Anyway, it all combines into a lovely, temptingly spiced cake which goes down a treat with a cup of coffee. If you can, use whole cardamom pods and crush the seeds yourself - the flavour will be so much better.
Cardamom & Coconut Cake
You will need:
For the cake:
- 200g butter, softened
- 200g caster sugar
- 4 free-range eggs
- 250g self-raising flour
- 10 cardamom pods
- 1 tbsp creamed coconut, grated
- 1 tbsp milk
For the coconut filling:
- 60g creamed coconut, grated
- 20g butter, softened
- 3 tbsp icing sugar
- 1 tbsp creme fraiche or plain yoghurt
For the sugar syrup:
- 3 tbsp vanilla sugar (or caster sugar and a few drops vanilla essence)
- 5 cardamom pods
- Preheat the oven to 190C/375F/Gas 5. Grease and line a 23cm, 9 inch deep cake tin.
- Cream together the butter and sugar until light and fluffy.
- Beat the eggs in a separate bowl.
- Add a quarter of the eggs, along with a tablespoon of the flour and beat well. Repeat with rest of the eggs, beating well in between.
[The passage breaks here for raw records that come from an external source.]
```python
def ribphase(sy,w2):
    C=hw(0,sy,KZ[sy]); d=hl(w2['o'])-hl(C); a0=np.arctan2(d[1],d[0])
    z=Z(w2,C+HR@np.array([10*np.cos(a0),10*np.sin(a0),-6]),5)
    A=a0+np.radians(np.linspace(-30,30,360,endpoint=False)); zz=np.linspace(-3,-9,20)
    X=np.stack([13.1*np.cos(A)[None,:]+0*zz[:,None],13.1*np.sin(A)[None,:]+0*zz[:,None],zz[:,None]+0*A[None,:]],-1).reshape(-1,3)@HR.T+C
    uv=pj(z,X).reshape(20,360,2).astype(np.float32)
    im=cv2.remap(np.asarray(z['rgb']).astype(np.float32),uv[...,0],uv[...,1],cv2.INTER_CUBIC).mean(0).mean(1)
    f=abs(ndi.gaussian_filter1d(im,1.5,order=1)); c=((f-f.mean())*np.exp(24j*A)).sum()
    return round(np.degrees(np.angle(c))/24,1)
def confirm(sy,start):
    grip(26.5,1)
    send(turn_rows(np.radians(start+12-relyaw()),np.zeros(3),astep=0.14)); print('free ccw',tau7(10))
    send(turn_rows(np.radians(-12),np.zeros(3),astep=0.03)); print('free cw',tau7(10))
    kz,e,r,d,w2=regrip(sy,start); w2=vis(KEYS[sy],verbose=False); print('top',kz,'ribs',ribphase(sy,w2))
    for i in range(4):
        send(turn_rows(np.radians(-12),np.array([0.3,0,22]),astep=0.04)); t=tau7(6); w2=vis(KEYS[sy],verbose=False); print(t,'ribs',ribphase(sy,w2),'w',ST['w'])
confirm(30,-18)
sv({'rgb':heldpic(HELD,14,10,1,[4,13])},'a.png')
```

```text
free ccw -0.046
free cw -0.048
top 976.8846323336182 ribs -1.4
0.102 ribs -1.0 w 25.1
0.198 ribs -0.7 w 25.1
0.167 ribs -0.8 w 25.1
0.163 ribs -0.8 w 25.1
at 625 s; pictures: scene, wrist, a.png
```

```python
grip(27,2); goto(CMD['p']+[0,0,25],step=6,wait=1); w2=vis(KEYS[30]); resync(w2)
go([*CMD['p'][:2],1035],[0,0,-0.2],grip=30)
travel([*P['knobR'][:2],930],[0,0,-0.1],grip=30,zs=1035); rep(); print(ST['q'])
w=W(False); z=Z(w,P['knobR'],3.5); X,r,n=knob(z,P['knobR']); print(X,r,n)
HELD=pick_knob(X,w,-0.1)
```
- Using a pestle and mortar, bash the cardamom pods to split them open, then scrape out the seeds. Discard the husks and grind the seeds into powder. (Or you could bash the pods with a rolling pin or similar and grind the seeds in a clean coffee or spice grinder).
- Add to the mixture, along with the tablespoon of grated creamed coconut and stir to combine.
- Add the flour in thirds, folding in lightly in between. When the flour is just incorporated and no streaks are showing, gently stir in the tablespoon of milk.
- Dollop into the tin, smooth over the top and bake for 25-30 minutes, or until the top is golden and risen, and a skewer inserted comes out clean.
- Grate the creamed coconut into a clean bowl.
- Add 2-3 tablespoons of hot water and stir until it reaches a paste-like consistency.
- Soften the butter until almost melting, then add, along with the icing sugar and beat well.
- When combined, add the spoonful of creme fraiche and stir to combine.
- Bash the cardamom pods open and grind in the same way as before.
- Place in a small saucepan, along with the vanilla sugar with 4 tablespoons of hot water.
- Bring to a simmer and reduce over a medium heat until the consistency thickens. BE CAREFUL because hot sugar is HOT.
- When the cake is out of the oven, prick holes all over the surface with a skewer and spoon on the sugar syrup so that it all soaks in. Leave for a few minutes before turning out of the tin and leaving to cool on a wire rack.
- When completely cool, carefully cut the cake in two.
- Spoon the coconut filling onto the bottom half, spreading out to the edge, then sandwich the other half back on top.
- Decorate with icing sugar and eat, feeling warmly smug and nostalgic.